一方、ニュースサイト「Buzzfeed」は5日から、トランプがハンブルグで豪華ホテルを確保できなかったと伝えている。地元紙によると、米政府担当者は当初「フォーシーズンズ」での宿泊を予定していたが、すでに満室になっていた。他の高級ホテルも予約で埋まっていたため、最後はハンブルグ市当局が宿泊先の確保に協力したようだ。
トランプの家族が経営する「トランプ・オーガニゼーション」は、ゴルフコースやオフィスビルと共にもちろんホテルも経営している。しかしハンブルグには系列のホテルはなく、トランプはドイツ連邦参議院の宿泊施設を利用し、随行スタッフはアメリカ総領事館に宿泊する。
なお、この引用箇所には「トランプ系列のホテルがない!」という英語の原記事にはない見出しがつけられているが、そんな付随的な情報の部分を強調されても、という印象。系列ホテルがあったら予約を押し込めたのかよ、あるいはトランプ一族専用ルームでもあるのか、というか、その場合、「利益相反」(conflict of interest)問題含めて、別のニュースになってしまうようにも聞こえるが・・・。
さておき、予約ミスの背景としては、Vox の記事が、興味深い指摘をしている。
トランプ政権が宿泊施設探しに困ったのはこれが初めてではない。Bloomberg の報道によると、レックス・ティラーソン国務長官がドイツで今年開かれたG20の会合に出席した際には、彼は温泉で知られる小さな村の保養所(sanitarium)に宿泊しなければならなかった。
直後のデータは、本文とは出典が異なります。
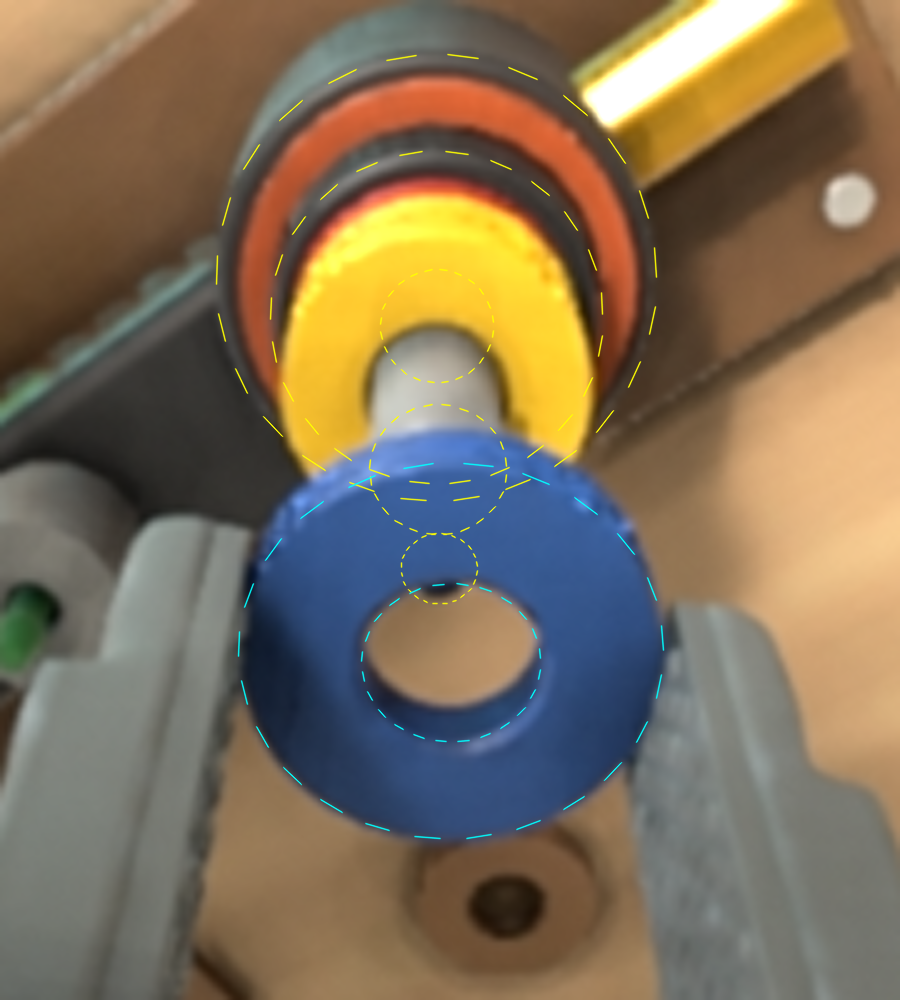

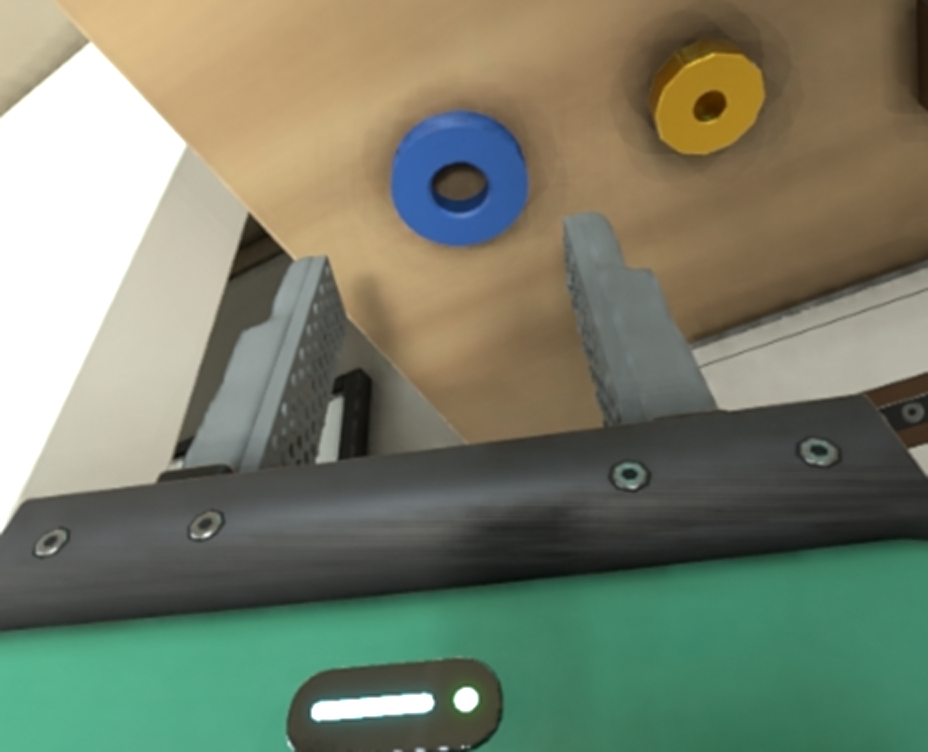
会合が催された都市ボンのホテルは、ティラーソン長官が出席の意向を表明するまでにすべて予約が埋まってしまっていたのである。
では、どうしてこんなことが繰り返し起こるのか? 国務省が現在のところ人員不足できちんと組織されていないことと関係があるのかもしれない。国務省の124の要職のうち9つのみが承認(confirm)されている。
外交官やその他高官が国外を旅行する際にアメリカの外交使節団のセキュリティを計画・提供する外交使節室(the Office of Foreign Missions)の室長には誰も任命(nominate)すらされていないのである。
参照されているのは、上院の承認を必要とする要職564の任命・承認状況を一覧化したワシントン・ポストのデータベースで、7月3日の最終更新によると、現時点で承認を受けた役職が46、任命すらされていない役職が384、とのことである。
「アメリカ・ファースト」を掲げるトランプ大統領だが、外交を担う国務省のスカスカぶりこそが、彼の「アメリカ・ファースト」の中身を物語っているのかもしれない。